Ask the user what frame rate they want for the output:

echo "\n\t\tWhat ProRes format would you like?"
     echo ""
     echo "\t1) ProRes422 (Proxy)"  # -profile:v 0 gives a 11.4MB size and moves you to 10-bit 4:2:2 space
     echo "\t2) ProRes422 (LT)"     # -profile:v 1 ranges at around 28MB, it too is in 10-bit 4:2:2 space
     echo "\t3) ProRes422 (Normal)" # -profile:v 2 moves us up to 45.2MB with 10-bit 4:2:2 space and finally
     echo "\t4) ProRes422 (HQ)"     # -profile:v 3 goes to 67.9MB at 10-bit 4:2:2
     echo "\t5) ProRes4444 "
     echo "\t6) ProRes4444 (Alpha Channel)"
     echo ""
     echo "Answer 1,2,3 etc? $flavour \c"
     read flavour
     
         if [[ "$flavour" = "1" ]]; then
      flavour_out="prores -profile:v 0 -pix_fmt yuv422p10"
      ProRes=ProRes422Proxy
    elif [[ "$flavour" = '2' ]]; then
       flavour_out="prores -profile:v 1 -pix_fmt yuv422p10"
       ProRes=ProRes422LT
     elif [[ "$flavour" = '3' ]]; then
       flavour_out="prores -profile:v 2 -pix_fmt yuv422p10"
       ProRes=ProRes422Normal
     elif [[ "$flavour" = '4' ]]; then
       flavour_out="prores -profile:v 3 -pix_fmt yuv422p10"
       ProRes=ProRes422HQ
     elif [[ "$flavour" = '5' ]]; then
       flavour_out="prores_ks -profile:v 4 -pix_fmt yuv444p10"
       ProRes=ProRes4444
     elif [[ "$flavour" = '6' ]]; then
       flavour_out="prores_ks -profile:v 4 -pix_fmt yuva444p10"
       ProRes=ProRes4444Alpha
     else
       echo "Unknown parameter"
     fi

And then builds a FFmpeg command that runs and drops the file in a designated drop folder for pickup.

###
# Finally run ffmpeg command
###
    /Volumes/DeadlineRepository/ffmpeg/ffmpeg -f image2 -framerate $framerate_out -i /Volumes/Graphics/_RenderFarmTest/$gfx_machine/ProRezzerated%4d$extension -c:v $flavour_out /Volumes/Graphics/_RenderFarmTest/$gfx_machine/Output_$ProRes$framerate_out.mov

Thats just a small code snippet to get the gist. Anyone else done anything similar or have another solution?

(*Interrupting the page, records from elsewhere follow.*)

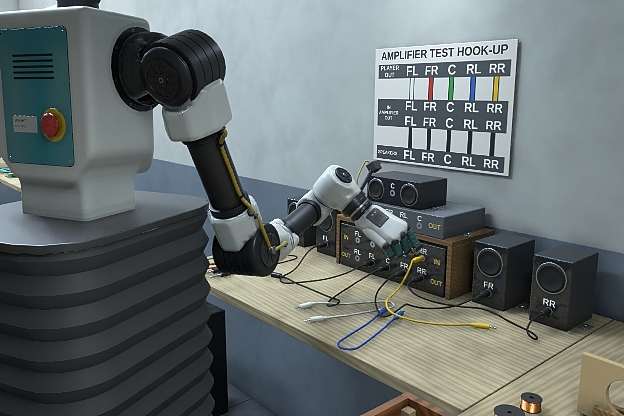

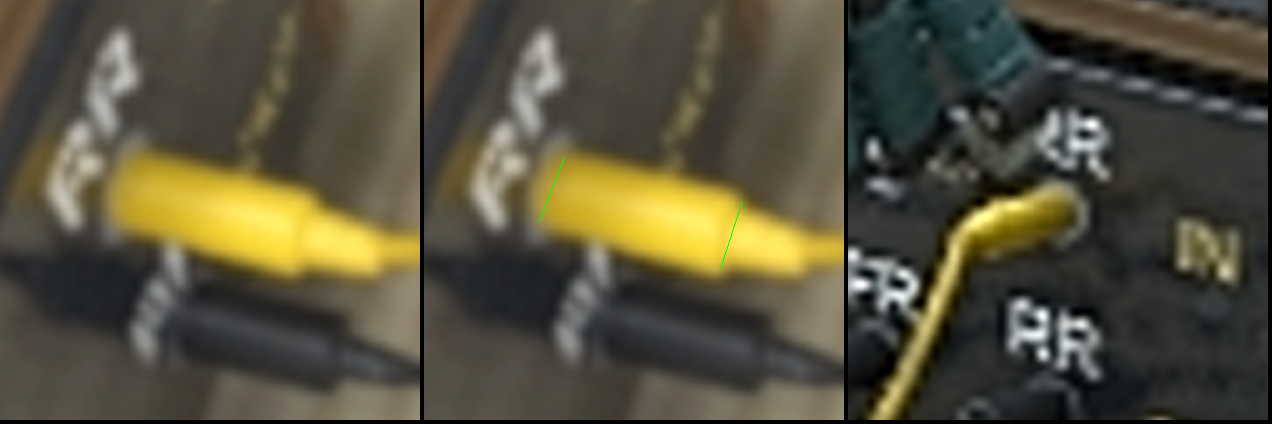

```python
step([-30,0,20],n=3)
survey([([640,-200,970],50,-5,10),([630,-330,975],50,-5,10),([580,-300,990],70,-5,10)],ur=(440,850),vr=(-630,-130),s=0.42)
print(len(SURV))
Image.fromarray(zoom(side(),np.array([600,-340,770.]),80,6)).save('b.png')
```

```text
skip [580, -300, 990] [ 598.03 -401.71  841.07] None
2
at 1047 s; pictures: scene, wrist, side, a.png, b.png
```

I thought i´ll share this here without further comment:

Sounds like this was actively being worked on almost 3 years ago? Did it get permanently killed due to complications? I might be working on a tool for our studio soon regarding automatic ProRes creation, but before I go down that road, I figured I’d bump this up

I’d also like ProRes4444 in draft please.

Is this dead? We’re about to test the DNxHD option to see if it’s a valid path for us but we’d vastly prefer ProRes. We use 422HQ and Proxy throughout our pipeline and 4444 sometimes where it makes sense. I’m going to test if the concatenate function works on codecs that Draft doesn’t support… it might but I’m going to guess it will not… Is there any hope here?

This topic needed its yearly bump, but has everyone largely given up and rigged up ffmpeg to take over the ProRes encoding?